If that weren't enough, there's a secret surrounding Big Jim's stockpile of propane, and he has a killer Alexander Haig-ish plan to take charge of the terrified town. "He's such a fun character to play, because while the dome is a tragedy for everybody else, for him it's an opportunity," Norris says. "He does whatever he can, and if murder happens, it happens. He's got no problem with that being an issue." And before you can say, "Holy fascist state!" tough decisions are made to save what's left of the group's resources and sanity. "What do you do when you run out of fuel, or there are no doctors because they're all trapped outside? How do you start over?" Baer asks. "When things run amok, you've got to do something."

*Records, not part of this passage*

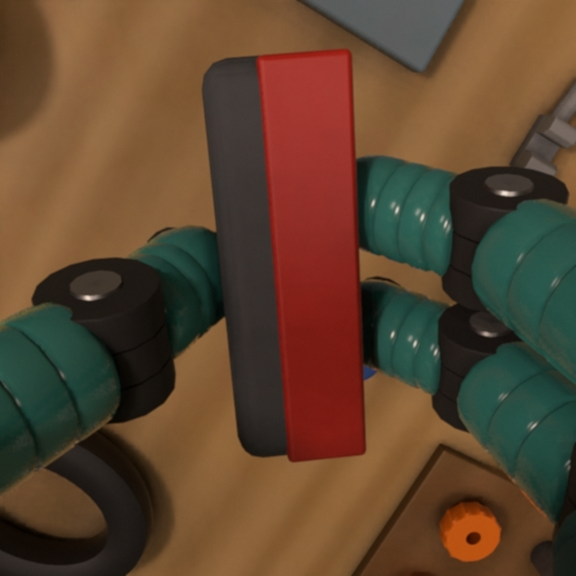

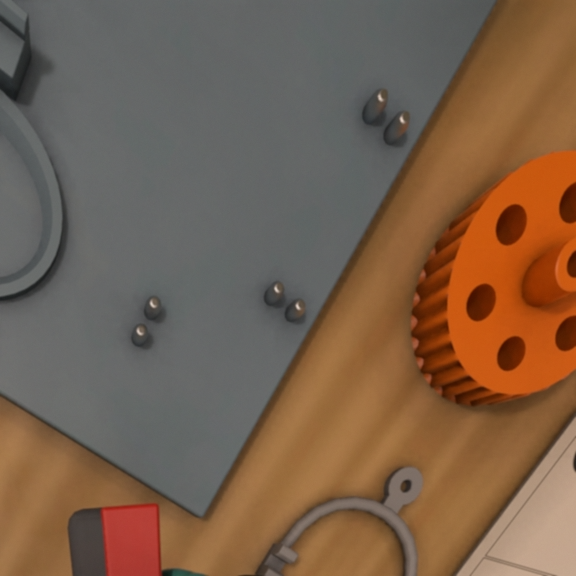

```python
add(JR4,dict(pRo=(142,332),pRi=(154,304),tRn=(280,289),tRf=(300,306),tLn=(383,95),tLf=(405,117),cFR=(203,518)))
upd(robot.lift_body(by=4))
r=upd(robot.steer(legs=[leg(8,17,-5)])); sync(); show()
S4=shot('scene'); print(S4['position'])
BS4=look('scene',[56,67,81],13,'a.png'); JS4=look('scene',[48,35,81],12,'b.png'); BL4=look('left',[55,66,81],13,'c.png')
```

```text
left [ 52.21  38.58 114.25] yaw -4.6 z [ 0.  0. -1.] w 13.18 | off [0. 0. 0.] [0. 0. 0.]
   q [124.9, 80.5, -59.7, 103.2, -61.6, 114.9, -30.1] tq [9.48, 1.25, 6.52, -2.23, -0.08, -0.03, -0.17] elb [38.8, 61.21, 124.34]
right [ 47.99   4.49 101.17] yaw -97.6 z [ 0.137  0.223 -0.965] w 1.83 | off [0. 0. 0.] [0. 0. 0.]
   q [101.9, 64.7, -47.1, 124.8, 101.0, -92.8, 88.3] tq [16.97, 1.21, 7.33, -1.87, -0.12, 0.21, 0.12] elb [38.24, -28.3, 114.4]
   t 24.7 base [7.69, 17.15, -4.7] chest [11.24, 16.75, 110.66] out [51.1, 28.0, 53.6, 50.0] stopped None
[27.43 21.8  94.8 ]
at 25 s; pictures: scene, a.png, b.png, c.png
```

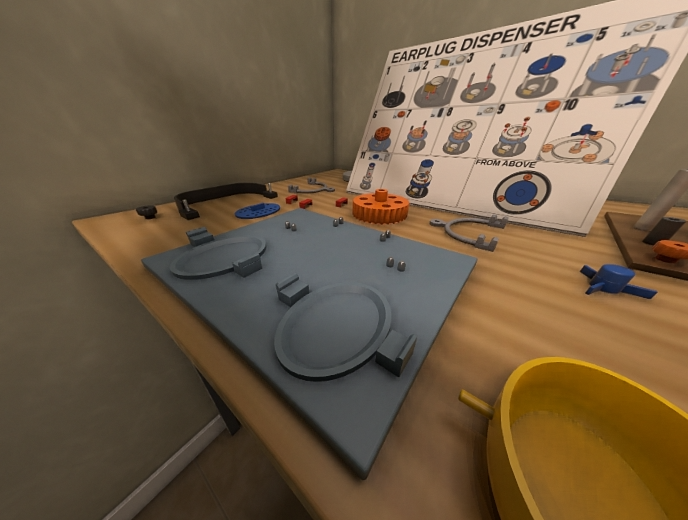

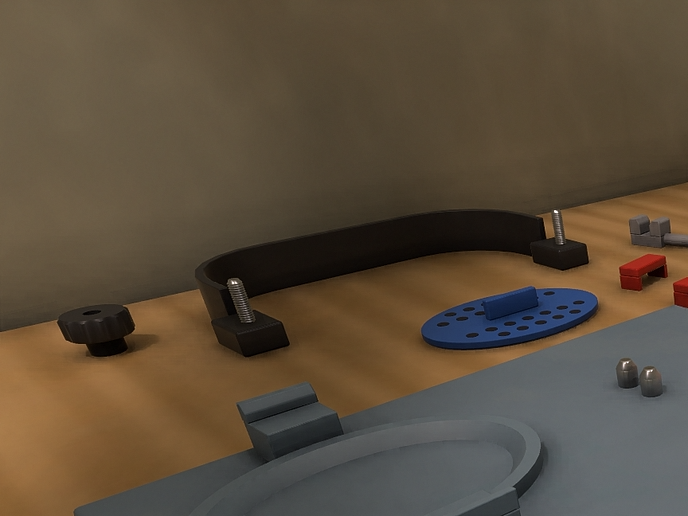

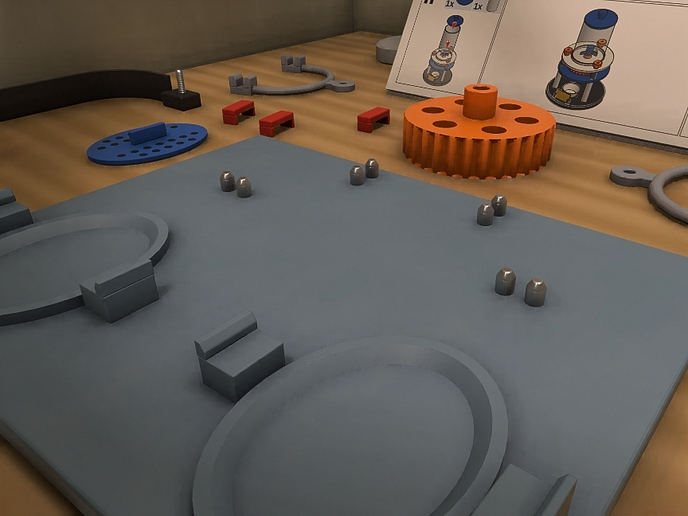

The producers faced a similar situation when wrangling King's sprawling opus. At more than a thousand pages, it overflowed with characters and storylines that have been tweaked, cut or entirely re-imagined for a tighter TV focus. Without spoiling anything for those who have not read the book, one of the story's most gruesome deaths has been turned into an equally harrowing kidnapping subplot for Robertson's Angie; Lefevre's reporter has been aged down from her mid-fifties; Hinds's and Mathis's roles were added; and the book's conclusion underwent a total rewrite. "A lot of people apparently weren't all that happy with how [the book] ended," explains Bender. "Brian and Neal have a different ending in mind, and [it has] Stephen King's blessing." In fact, the producers say that the master of horror is "100 percent" on board with the alterations. "He's been completely supportive. He's a big fan, and he has great ideas," Baer says. "It's been wonderful."

Sounds like this dark Dome is where his heart is.

Under the Dome premieres Monday, June 24 at 10/9c on CBS.